Playing with the Tensorflow Estimator API
On this notes. I will delve a bit on interesting Tensor Flow components to make our lifes easier with a simple example.
To demonstrate the capabilities of the Estimator API we will use a toy example, problem.
“Create a neural network that is capable of finding the volume of a cylinder given the radius of its base (r) and its height (h). Assume that the radius and height of the cylinder are both in the range 0.5 to 2.0.”
Producing the raw input data set
Adding basically a random dataframe dataset and splitting into 3 datasets training, validation and test.
import math
import numpy as np
import pandas as pd
df = pd.DataFrame(np.random.uniform(0.5,2,size=(10000, 2)), columns=list(['radian','height']))
df['volume'] = df.apply(lambda row: math.pi *(row.radian**2)*row.height, axis = 1)
df_train, df_validate, df_test = np.split(df.sample(frac=1), [int(.6*len(df)), int(.8*len(df))])
Adding estimator inputs
This basically involving wiring the input datasets above into a tensorflow compatible format, with all the scalability guarantees provided by the framework for datasets longer than the memory of the computing node.

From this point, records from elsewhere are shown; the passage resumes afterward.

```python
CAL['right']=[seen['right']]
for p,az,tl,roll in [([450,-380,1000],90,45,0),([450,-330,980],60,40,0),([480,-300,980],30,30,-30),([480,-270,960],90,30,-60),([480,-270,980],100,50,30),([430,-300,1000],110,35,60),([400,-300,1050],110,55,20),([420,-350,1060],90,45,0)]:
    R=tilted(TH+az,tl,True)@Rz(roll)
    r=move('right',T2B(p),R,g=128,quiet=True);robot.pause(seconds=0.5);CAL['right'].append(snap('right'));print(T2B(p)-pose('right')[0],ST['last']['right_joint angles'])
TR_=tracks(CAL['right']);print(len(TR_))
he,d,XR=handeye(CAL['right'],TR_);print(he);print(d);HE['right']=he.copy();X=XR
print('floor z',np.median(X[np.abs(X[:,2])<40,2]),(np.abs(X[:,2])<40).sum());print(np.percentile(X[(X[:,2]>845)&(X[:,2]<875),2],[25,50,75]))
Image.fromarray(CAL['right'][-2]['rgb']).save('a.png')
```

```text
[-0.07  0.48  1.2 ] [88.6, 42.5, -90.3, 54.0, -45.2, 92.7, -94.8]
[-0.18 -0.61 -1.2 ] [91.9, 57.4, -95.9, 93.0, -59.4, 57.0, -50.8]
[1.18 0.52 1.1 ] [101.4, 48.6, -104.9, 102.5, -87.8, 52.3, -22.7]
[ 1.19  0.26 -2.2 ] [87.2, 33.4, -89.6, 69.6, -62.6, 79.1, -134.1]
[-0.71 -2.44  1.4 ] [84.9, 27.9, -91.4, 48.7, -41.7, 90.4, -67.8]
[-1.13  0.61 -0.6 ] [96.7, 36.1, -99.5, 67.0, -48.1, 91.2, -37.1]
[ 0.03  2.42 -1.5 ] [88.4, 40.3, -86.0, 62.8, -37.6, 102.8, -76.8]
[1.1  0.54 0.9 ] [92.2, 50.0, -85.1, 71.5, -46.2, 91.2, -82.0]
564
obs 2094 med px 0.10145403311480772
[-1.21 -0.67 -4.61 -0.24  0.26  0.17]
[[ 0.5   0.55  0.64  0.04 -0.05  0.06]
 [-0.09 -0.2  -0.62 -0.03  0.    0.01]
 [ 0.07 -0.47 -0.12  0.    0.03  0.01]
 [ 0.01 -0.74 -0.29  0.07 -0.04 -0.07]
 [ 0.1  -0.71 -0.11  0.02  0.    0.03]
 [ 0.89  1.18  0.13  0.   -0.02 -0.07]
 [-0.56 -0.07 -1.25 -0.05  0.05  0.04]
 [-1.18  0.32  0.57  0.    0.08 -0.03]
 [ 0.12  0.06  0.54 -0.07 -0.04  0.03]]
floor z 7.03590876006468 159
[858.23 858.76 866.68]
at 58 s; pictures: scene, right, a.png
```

FEATURES = [‘radian’,’height’] LABEL = ‘volume’
def make_train_input_fn(df, num_epochs):
return tf.estimator.inputs.pandas_input_fn(
x = df,
y = df[LABEL],
batch_size = 128,
num_epochs = num_epochs,
shuffle = True,
queue_capacity = 1000
)
def make_eval_input_fn(df):
return tf.estimator.inputs.pandas_input_fn(
x = df,
y = df[LABEL],
batch_size = 128,
shuffle = False,
queue_capacity = 1000
)
def make_prediction_input_fn(df):
return tf.estimator.inputs.pandas_input_fn(
x = df,
y = None,
batch_size = 128,
shuffle = False,
queue_capacity = 1000
)
def make_feature_cols():
input_columns = [tf.feature_column.numeric_column(k) for k in FEATURES]
return input_columns
Run a baseline model
A simple regressor is setup to baseline the accuracy of the model.
OUTDIR = 'volume_trained'
shutil.rmtree(OUTDIR, ignore_errors = True) # start fresh each time
model = tf.estimator.LinearRegressor(
feature_columns = make_feature_cols(), model_dir = OUTDIR)
model.train(input_fn = make_train_input_fn(df_train, num_epochs = 10))
Now it’s time to get some performance metrics of the initial model :
def print_rmse(model, df):
metrics = model.evaluate(input_fn = make_eval_input_fn(df))
print('RMSE on dataset = {}'.format(np.sqrt(metrics['average_loss'])))
print_rmse(model, df_validate)
Output is the following :
...
INFO:tensorflow:Saving 'checkpoint_path' summary for global step 469: volume_trained/model.ckpt-469
RMSE on dataset = 3.5332114696502686
Sounds a like a pretty bad RMSE giving the range of the data generated :( . We need a Bazooka : Let’s deep learn this !!!!
Run a deep learning model
model = tf.estimator.DNNRegressor(hidden_units = [32, 8, 2],
feature_columns = make_feature_cols(), model_dir = OUTDIR)
model.train(input_fn = make_train_input_fn(df_train, num_epochs = 100));
print_rmse(model, df_validate)
Output is the following after some minutes :
...
INFO:tensorflow:Finished evaluation at 2020-05-24-20:30:52
INFO:tensorflow:Saving dict for global step 4688: average_loss = 0.012107925, global_step = 4688, label/mean = 6.806968, loss = 1.5134906, prediction/mean = 6.8328032
INFO:tensorflow:Saving 'checkpoint_path' summary for global step 4688: volume_trained/model.ckpt-4688
RMSE on dataset = 0.11003601551055908
Definitely Deep Learning for the win in here, did run both of the models on the Google Cloud AI Platform / Notebooks.
Comments
The estimator api seems to simplify a lot of the old plumbing needed in the Tensorflow to create the computation graph and prepare the data. Is definitely much more intuitive and allows for much more expressivity.
Comparing with the Sklearn and the Keras Api i would say that the feeling is different but definitely from a user experience the similar level of easeness. I still think that sklearn with a native pandas integration allow for easy and dirty prototyping. The strength of Tensorflow is definitely production readiness and ability to scale when needed.